Felsefede çıraklık dönemi

AÇIKGÖRÜŞ KİTAPLIĞI/MURAT GÜZEL
29.09.2012

Sadık Erol Er’in “Gilles Deleuze’ün Fark Felsefesi” adlı incelemesi, Deleuze’ün Bergson, Nietzsche ve Spinoza üzerinden felsefe tarihine dair ayrıntılı eleştirisini konu ediniyor.


Felsefede çıraklık dönemi

elsefeye “felsefe tarihçiliği” ile başlayan bir filozoftur Gilles Deleuze. David Hume’dan Leibniz ve Spinoza’ya uzanan bu süreci Deleuze’ün “felsefede çıraklık dönemi” olarak gören yorumcu çoktur. Her ne kadar bu dönemini “çıraklık” olarak addedilse de yazdığı eserlerin özgünlüğü de bir yana bırakılamaz. Deleuze’ün “fark felsefesi”nin yaslandığı mantık, öncelikli olarak 1930’larda Fransa’da Alexander Kojeve’nin eliyle yaygınlaştırılmış Hegelci olumsuzlamaya karşı bir tür olumlayıcı felsefe geliştirmeye uğraşır. Fark ev Tekrar ile Anlamın Mantığı kitapları felsefi düşünceler tarihinin gövdesinde cerrahi ameliyatlar gerçekleştiren “yerinde müdahaleler” olarak görülebilir. Bu kitapların ardından Deleuze, Bergson’un “süre” kavramını merkeze alan bir “çokluk ontolojisi”, Nietzsche’nin “ebedi dönüş” kavramı üzerinden bir “çokluk etiği” ve Spinoza’nın felsefesiyle de bir “çokluk politikası” geliştirir. Bu üç düşünür de Deleuze’un kendi felsefesini üzerinde yükselttiği sacayağının parçalarıdır.
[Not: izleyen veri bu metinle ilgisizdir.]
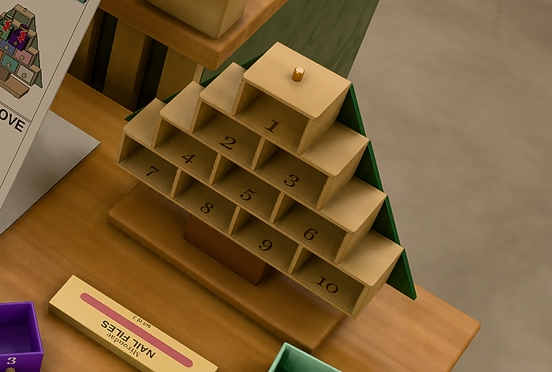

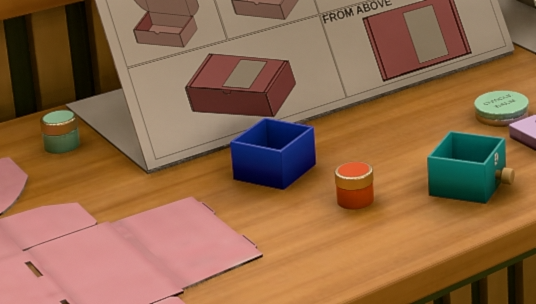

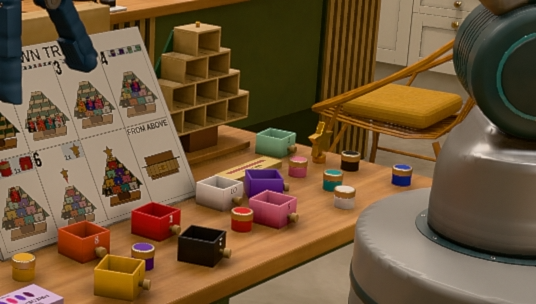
Kilis 7 Aralık Üniversitesi’nde Felsefe Bölümü Öğretim Üyesi olan Sadık Erol Er’in Gilles Deleuze’ün Fark Felsefesi adlı incelemesi, Deleuze’ün Bergson, Nietzsche ve Spinoza üzerinden felsefe tarihine, geleneksel felsefe kipinin hemen hemen bütün kategorilerine meydan okuyan Deleuze’ün felsefesi eşliğinde “temsil felsefeleri”nin ayrıntılı eleştirisini konu ediniyor. Deleuze’ün “Hume-Bergson” ekseninden, “Nietzsche-Spinoza” özdeşliğine geçerken ele aldığı felsefi sorunları onun “fark felsefesi” çerçevesinde değerlendiren Er, farklılıkların, yeniliklerin, sürprizlerin hakim olduğu, ama buna rağmen istikrarlı ve dengesiz bir dünyada varolma”nın imkanlarında dair davetiyeleri tartışmaya açıyor.

Düzenin filozofları

Dikey düşüncenin mimarları sayılan Platon, Descartes, Kant ve Hegel’e doğrudan cephe açarak “düzenin filozofu” Leibniz’den “devletin filozofu” Hegel’e kadar felsefe tarihine düşünceleriyle yön vermiş filozofların oluşturduğu gelenekleri karşı-kültürün şafağı Nietzsche aracılığıyla sarsan Deleuze’ü ya da onun üzerine yazılmış kitapları okuyan ve aynı zamanda bu topraklarda yaşayan herhangi bir okurun mutlaka aklına gelmesi gerekli iki ismi de bu vesileyle anmış olalım: Namdar Rahmi Karatay ve Naci Fikret Baştak.

Bu iki ismin Deleuze’den yaklaşık 50 yıl önce “Konya Enerjetizm Okulu” adıyla Spinoza, Nietzsche ve Bergson’u biraz da Freud karıştırarak bir arada okumayı önermesini hatırlamak en azından bu topraklarda düşünüyor olmanın anlamını bize açar. Çünkü her iki isim de yokluk ve yoksulluk içinde, Türk düşünce tarihinde sükut suikastına uğramış bir vaziyettedir. Belki Deleuze ile onun felsefesi üstüne yazılmış kitaplar dönüp bu isimlerin ne dediğini anlamamıza vesile olur!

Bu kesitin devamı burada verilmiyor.